Илья Ильич отхлебнул жасминного чая, усваивая новую информацию.
– Сыщик мне говорил, что тут штрафы в пользу государства, половина, мол, в казну идёт.
– Куда она идёт – того никто не знает. Может быть, просто в пользу вселенского беспорядка. В городе даже храм есть «мировой энтропии». Но город существует просто потому, что люди даже после смерти жмутся друг к другу. В городе и зарабатывать легче – на таких как ты, новичках, и на знаменитостях, Цитадель-то рядом стоит. Там охрана кормится, обслуга… ну и прочим перепадает, когда охранники в город развлекаться идут. От Цитадели держись подальше, ничего доброго там не получишь.
– Там же, вроде, великие люди должны жить, – удивился Илья Ильич, – не только всякие диктаторы, но и учёные, гуманисты… Что же они от людей заперлись и охрану поставили?

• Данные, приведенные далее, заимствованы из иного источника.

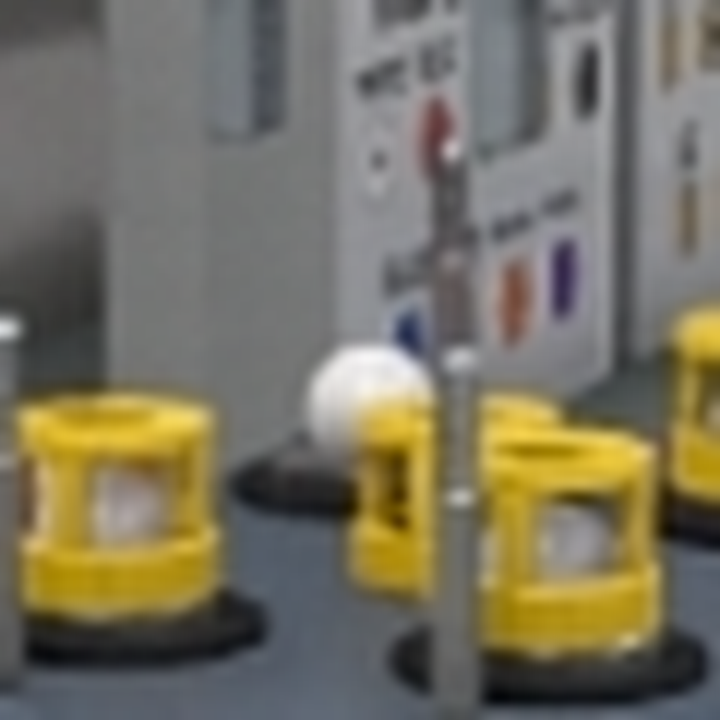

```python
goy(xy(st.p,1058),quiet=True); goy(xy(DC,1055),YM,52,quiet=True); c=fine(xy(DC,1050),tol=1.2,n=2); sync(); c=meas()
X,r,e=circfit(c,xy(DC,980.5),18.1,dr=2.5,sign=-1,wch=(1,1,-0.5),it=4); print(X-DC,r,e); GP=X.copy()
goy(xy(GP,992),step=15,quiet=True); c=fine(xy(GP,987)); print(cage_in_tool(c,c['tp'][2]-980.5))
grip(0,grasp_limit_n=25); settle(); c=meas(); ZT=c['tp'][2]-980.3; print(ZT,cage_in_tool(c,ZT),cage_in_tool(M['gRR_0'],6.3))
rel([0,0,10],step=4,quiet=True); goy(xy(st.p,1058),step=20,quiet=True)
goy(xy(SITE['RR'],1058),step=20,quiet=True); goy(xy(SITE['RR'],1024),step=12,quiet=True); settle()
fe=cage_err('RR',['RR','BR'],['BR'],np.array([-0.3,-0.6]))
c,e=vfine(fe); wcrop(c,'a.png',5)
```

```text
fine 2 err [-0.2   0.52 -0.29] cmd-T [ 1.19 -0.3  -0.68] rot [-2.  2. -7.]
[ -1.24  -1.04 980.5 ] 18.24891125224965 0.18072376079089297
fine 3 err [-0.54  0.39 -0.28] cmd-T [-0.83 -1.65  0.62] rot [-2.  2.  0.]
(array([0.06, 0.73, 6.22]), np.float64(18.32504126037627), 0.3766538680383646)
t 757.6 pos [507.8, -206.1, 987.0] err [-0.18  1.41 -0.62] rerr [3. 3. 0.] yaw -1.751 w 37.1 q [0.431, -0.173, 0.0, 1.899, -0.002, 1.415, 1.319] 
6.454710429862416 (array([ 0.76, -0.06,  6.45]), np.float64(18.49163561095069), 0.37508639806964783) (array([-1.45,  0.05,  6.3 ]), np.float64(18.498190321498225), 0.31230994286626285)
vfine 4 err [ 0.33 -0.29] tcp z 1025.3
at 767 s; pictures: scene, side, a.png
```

– Ой, – вздохнула старуха, – а ты поживи тут триста лет, посмотрю тогда, что от твоего гуманизма останется… Впрочем, с этим сам разберёшься, давай-ка, научу, как тебе своих искать…
Сильный удар прервал последние слова. Ветхая дверь не слетела с петель, а просто рассыпалась пыльным облачком. В комнату ворвались шестеро человек. Вид их был дик и странен, лица украшали татуировки и глубокие шрамы, чёрные одежды напоминали скорее маскарадные костюмы: нечто не то средневековое, не то взятое напрокат из мистического триллера. Конкретной атрибутики не было, так что при желании можно было принять явившуюся публику за монахов, дьяволов, инквизиторов или служителей преисподней любой религии, где подобная вера культивируется.
– Вот он! – хрипло взревел устрашающего вида негр, единственный, чьи ритуальные шрамы, возможно, появились при жизни, а не были результатом пластической операции за полмнемона, – попался, грешник!
– Ребята, вы опоздали, – Илья Ильич безжалостно улыбнулся. – Кыш отсюда!
– …думал скрыться… – по инерции проголосил чернокожий, затем взгляд его остановился на тёте Саше. – Ну, ведьма, – прохрипел неудачливый бес, – ты мне за это заплатишь!